I was walking into my daughter’s bedroom to wake her up for school and just looked down at the record player to see what she was listening to the night before...and it’s the 13th Floor Elevators. Some parents might be terrified, but I was beaming with pride. Like, "She’s already cool!"

What are some things that you discovered just crate diving that you would have never discovered otherwise?

Oh, XTC. XTC was one where I was just totally blind buying. I thought,"That’s a cool name." I remember thinking that was like D.R.I., cool punk rock. I brought it home and put it on and I was like, "Wait a minute. This sounds like the Beatles on meth, what is this?" And then of course I fell in love with it.

There’s been so many. I used to buy death metal records just from the cover art. If there was someone hanging upside down on a cross, or if there was blood and guts everywhere, or if the logo was totally indecipherable, I was gonna buy it. If this sounds like the cover looks, then I’m fuckin' psyched. I did a lot of discovering like that.

When I was fuckin' 13 years old I had this mail order catalog that was full of underground punk and metal bands, and there was an ad for Metallica, which I thought was a really cool name. And next to it, it said "Thrash Metal" as a description of the band. And I thought, "Thrash Metal? What’s that? Okay. There goes my seven dollars." I sent them seven bucks for a cassette and got the first Metallica record in 1983 on cassette, Kill Em All. And I had never heard them—no one had ever heard them—it was brand fuckin' new. I put it in the deck and I was like, "Hooooollly shit!" And then I looked at the picture on the back and I was like, "These guys are just as fuckin' ugly as me! This is amazing!"

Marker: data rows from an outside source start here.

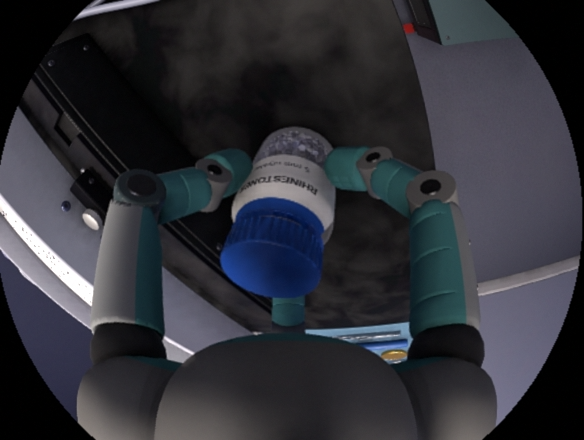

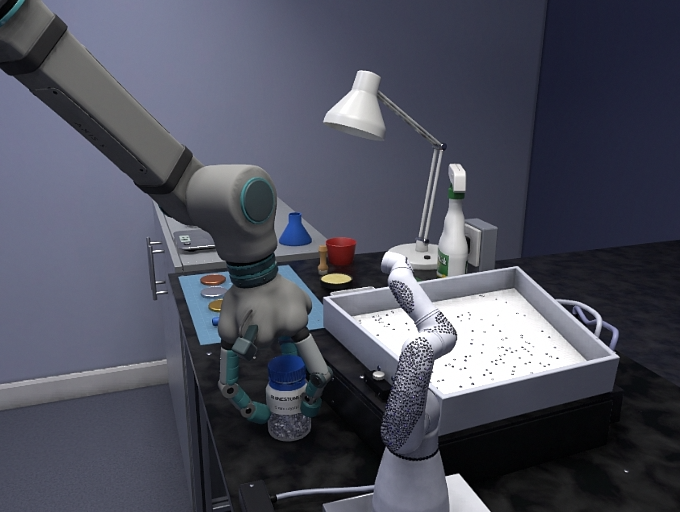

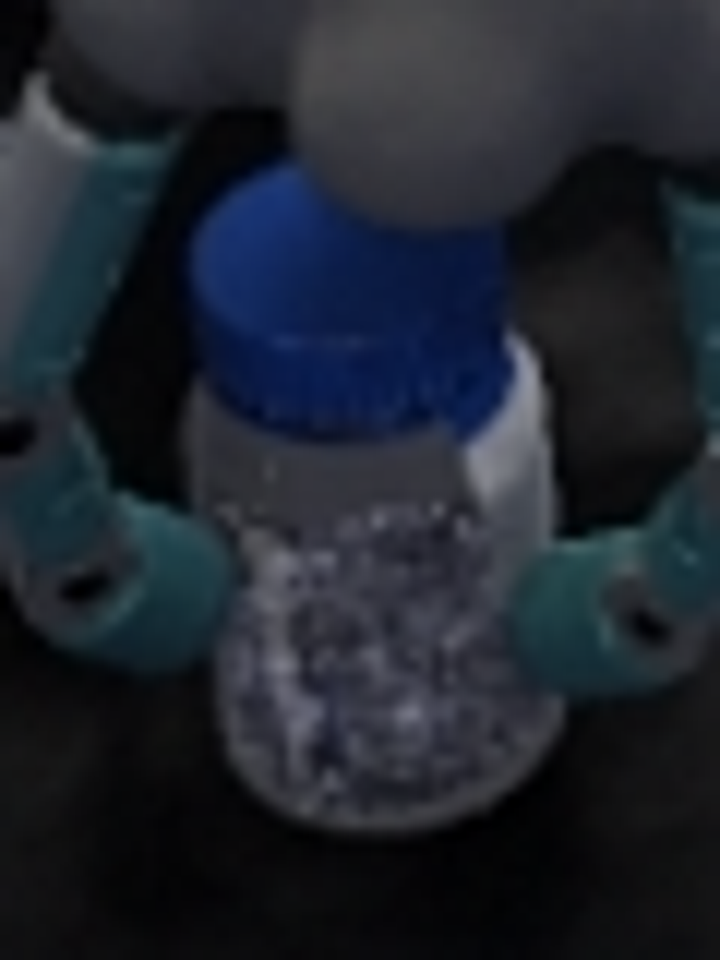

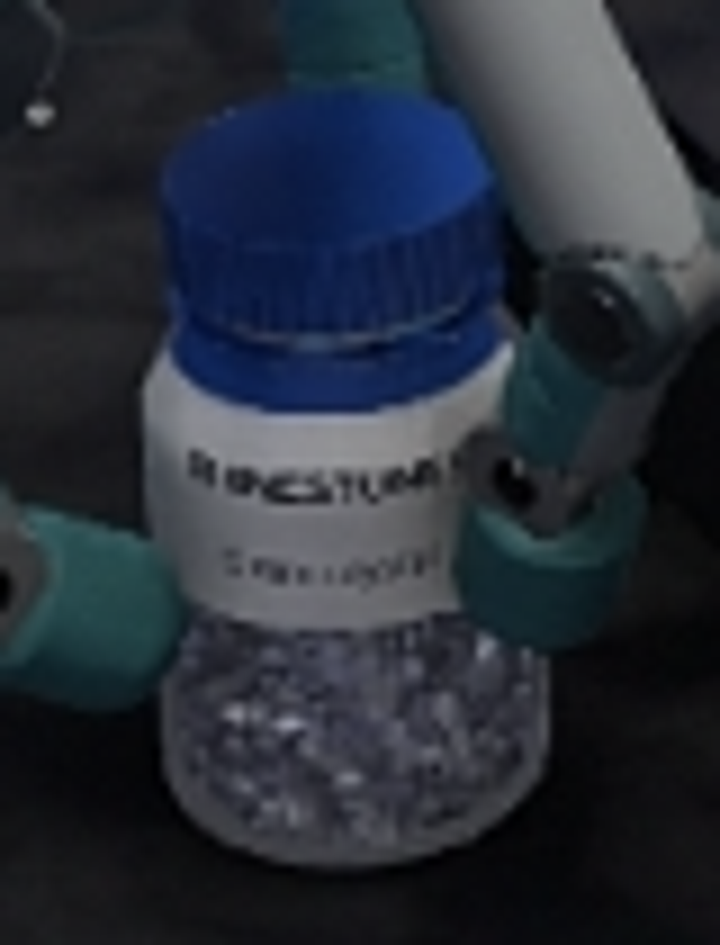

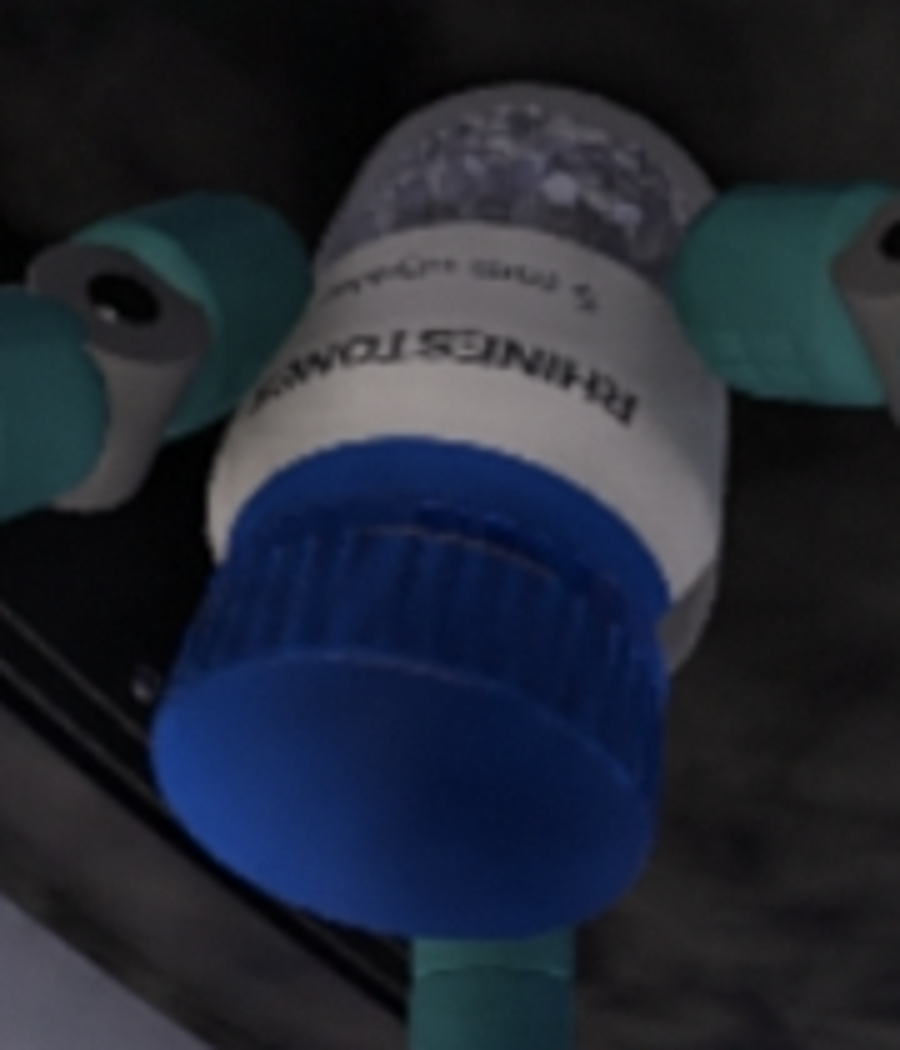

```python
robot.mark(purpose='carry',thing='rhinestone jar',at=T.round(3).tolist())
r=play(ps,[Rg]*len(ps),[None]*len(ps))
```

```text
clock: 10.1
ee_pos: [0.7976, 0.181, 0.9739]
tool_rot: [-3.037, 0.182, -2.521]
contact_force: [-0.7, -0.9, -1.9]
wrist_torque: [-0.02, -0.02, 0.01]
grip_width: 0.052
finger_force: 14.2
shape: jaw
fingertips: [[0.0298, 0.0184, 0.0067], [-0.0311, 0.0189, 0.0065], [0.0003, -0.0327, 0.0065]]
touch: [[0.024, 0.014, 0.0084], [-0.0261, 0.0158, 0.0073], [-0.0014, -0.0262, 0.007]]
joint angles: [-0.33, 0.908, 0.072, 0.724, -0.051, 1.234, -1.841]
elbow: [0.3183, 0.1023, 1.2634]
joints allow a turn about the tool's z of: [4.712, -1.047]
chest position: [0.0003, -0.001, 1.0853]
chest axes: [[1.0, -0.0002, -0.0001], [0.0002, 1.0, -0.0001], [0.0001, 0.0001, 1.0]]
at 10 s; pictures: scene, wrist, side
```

And the crazy thing is that this year they’re releasing their first demo on cassette for Record Store Day, which is fucking rad. And that was a great discovery for me because I will always be a lifelong diehard Metallica fan because of that experience. Because of the feeling I had 20 seconds into the first song, my life was changed forever. I had chills, I wanted to destroy my bedroom, and I still recognize that feeling to this day. So Metallica in my eyes can do no wrong because they changed my life when I was 13 years old.

You still got the tape?

No, I don’t have the fuckin' tape! I still have my first album and the D.R.I. seven inch, but the Metallica one… I think my friend Jimmy wound up with it. But yes—dreams can come true, my friend, through cassette and vinyl.